Diabetes is a chronic disease in which blood glucose levels go unregulated, often rising to dangerously high levels. Unfortunately, it’s become more common in the United States, with more than 29 million people currently afflicted. If they don’t already have it, many of them risk high blood pressure (hypertension) and cardiovascular disease. Doctors may recommend antihypertensive treatments to treat these conditions, but new research published in the British Medical Journal suggests this is a bad idea, as doing so might lead to adverse effects or even death.

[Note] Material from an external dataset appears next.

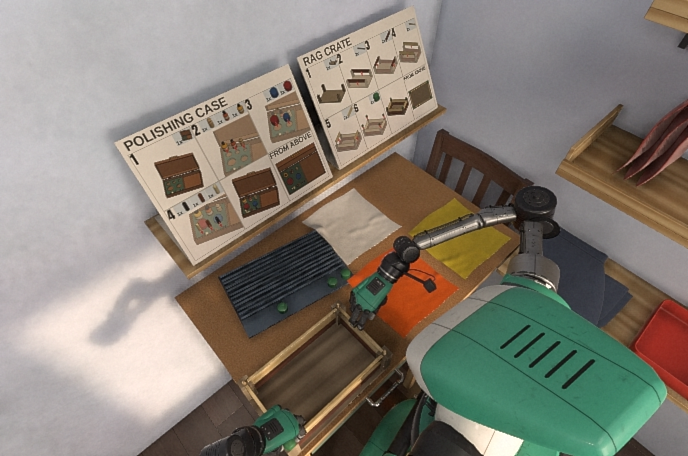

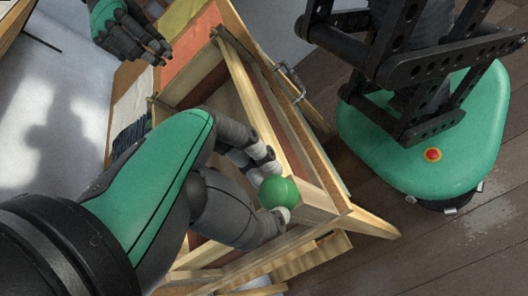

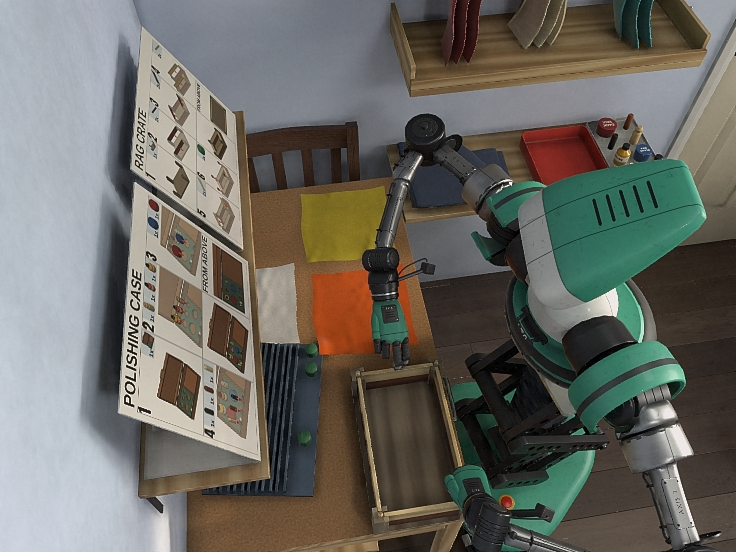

For their analysis, researchers at Umeå University in Sweden collected data from 49 published and unpublished studies involving nearly 74,000 participants. Their goal was to investigate the effects of intensive blood pressure-lowering drugs on diabetes patients. “Since we used only aggregated data from previous trials, we are unable to disseminate the results of the research to study participants directly,” the researchers wrote.

Nevertheless, their review yielded some surprising results. They found that the effects of antihypertensive medications depended on diabetic patients’ systolic blood pressure — the top number on a person’s blood pressure reading — prior to treatment. Patients with a systolic blood pressure higher than 140 mm Hg before starting treatment experienced a lower risk of death, stroke, heart attack, and heart failure when they underwent intensive blood pressure treatment. These benefits didn’t apply to those whose systolic blood pressure was under 140 mm Hg at the time treatment began; instead, antihypertensive medications increased their risk of cardiovascular death by 15 percent.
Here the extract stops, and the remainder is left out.